Whatever other beefs you have, surely you’d support better healthcare at a cheaper price, right?
Excellent analysis. A big part of the difference ($49 trillion vs. $32 trillion) is inefficiency associated with insurance companies trying to push costs on other insurers and prevent other insurers from pushing costs onto them. This does nothing to improve healthcare and becomes unnecessary with single payer.
The insertion of “he thinks” indeed looks deliberate rather than sloppy. I labor on headlines for an event series and one of the first rules is to cut unnecessary words – every word must serve a purpose. Here the purpose of “he thinks” is to brand as the opinion of an outlier what has massive basis in fact.

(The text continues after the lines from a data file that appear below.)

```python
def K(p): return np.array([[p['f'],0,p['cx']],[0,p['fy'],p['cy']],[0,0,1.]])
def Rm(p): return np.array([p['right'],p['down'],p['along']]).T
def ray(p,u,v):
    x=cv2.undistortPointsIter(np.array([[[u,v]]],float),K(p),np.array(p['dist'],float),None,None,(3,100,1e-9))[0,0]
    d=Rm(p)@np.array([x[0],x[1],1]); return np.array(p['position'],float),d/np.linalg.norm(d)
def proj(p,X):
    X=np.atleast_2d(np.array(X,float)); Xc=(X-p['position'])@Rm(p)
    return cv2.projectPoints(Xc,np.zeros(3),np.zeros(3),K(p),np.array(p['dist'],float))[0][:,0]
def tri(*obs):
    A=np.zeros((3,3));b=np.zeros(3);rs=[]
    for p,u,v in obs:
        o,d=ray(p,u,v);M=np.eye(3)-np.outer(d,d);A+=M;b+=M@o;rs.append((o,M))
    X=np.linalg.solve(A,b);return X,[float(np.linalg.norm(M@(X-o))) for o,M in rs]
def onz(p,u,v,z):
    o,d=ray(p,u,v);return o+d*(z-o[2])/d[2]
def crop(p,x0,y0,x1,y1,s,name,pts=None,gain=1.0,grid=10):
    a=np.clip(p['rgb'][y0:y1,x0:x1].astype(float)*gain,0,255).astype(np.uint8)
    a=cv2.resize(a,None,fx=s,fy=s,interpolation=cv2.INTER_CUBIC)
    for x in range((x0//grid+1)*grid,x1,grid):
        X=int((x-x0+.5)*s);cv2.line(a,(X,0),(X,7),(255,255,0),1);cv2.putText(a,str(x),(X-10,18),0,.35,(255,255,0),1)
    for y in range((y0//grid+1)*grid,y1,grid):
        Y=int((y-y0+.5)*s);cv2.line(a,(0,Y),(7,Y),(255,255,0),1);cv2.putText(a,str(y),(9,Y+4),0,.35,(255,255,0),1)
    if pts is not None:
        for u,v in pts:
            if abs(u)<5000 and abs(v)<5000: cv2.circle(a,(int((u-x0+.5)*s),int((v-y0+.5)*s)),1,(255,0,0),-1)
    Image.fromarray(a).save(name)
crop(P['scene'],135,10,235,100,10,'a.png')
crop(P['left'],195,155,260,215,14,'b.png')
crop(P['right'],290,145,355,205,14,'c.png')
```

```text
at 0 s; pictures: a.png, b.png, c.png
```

For another example of NPR (via a major affiliate, KQED) and Kaiser Health News giving the Corporate Party line on Medicare-for-all, listen to the 14 Sep 2017 broadcast of Forum:
page: https://ww2.kqed.org/forum/2017/09/14/single-payer-health-care-pipe-dream-or-plausible/
archived: https://web.archive.org/web/20170920061059/https://ww2.kqed.org/forum/2017/09/14/single-payer-health-care-pipe-dream-or-plausible/
audio: https://www.kqed.org/.stream/mp3splice/radio/forum/2017/09/Forum20170915aedit.mp3
Forum is KQED’s flagship interview show–think WNYC’s “Brian Lehrer Show.” In this piece, frequent guest host and KQED staffer Rachael Myrow (another graduate of APM’s egregious Marketplace) prompts KHN editor-in-chief Elisabeth Rosenthal to join in a group slam of the Sanders bill. E.g.

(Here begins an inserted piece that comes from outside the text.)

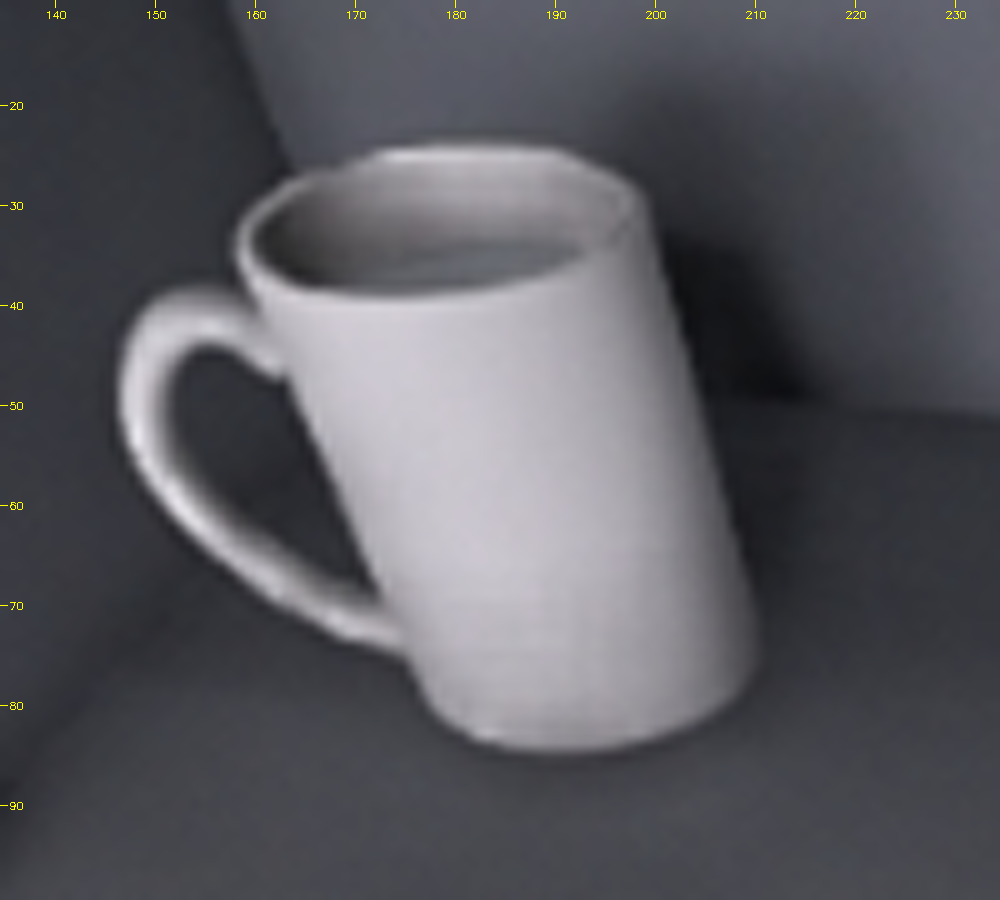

* as Rosenthal says (not quite about the Sanders bill) @ ~4:44 “giving people the option to have everything and anything at no cost”
* as Myrow says @ ~10:32: “are we willing to deal with [this] as grownups? Because you see polls where people [say] ‘Single-payer healthcare sounds good to me’ [but] there seems to be a desire, perhaps like Bernie Sanders’ plan, to have it all without paying for it.”
Interestingly, as the piece goes on, Myrow and Rosenthal become more positive about single-payer, particularly about the proposal to gradually decrease the Medicare eligibility age–which they attribute to Hillary Clinton :-) The audio also contains this hilarious exchange at ~20:14:
Rosenthal: “And [US healthcare and finance is] very complicated!”
Myrow: “It’s incredibly complicated! This is like something out of, I dunno, Algebra II”
Great analysis. You are the news worth reading – especially on health care.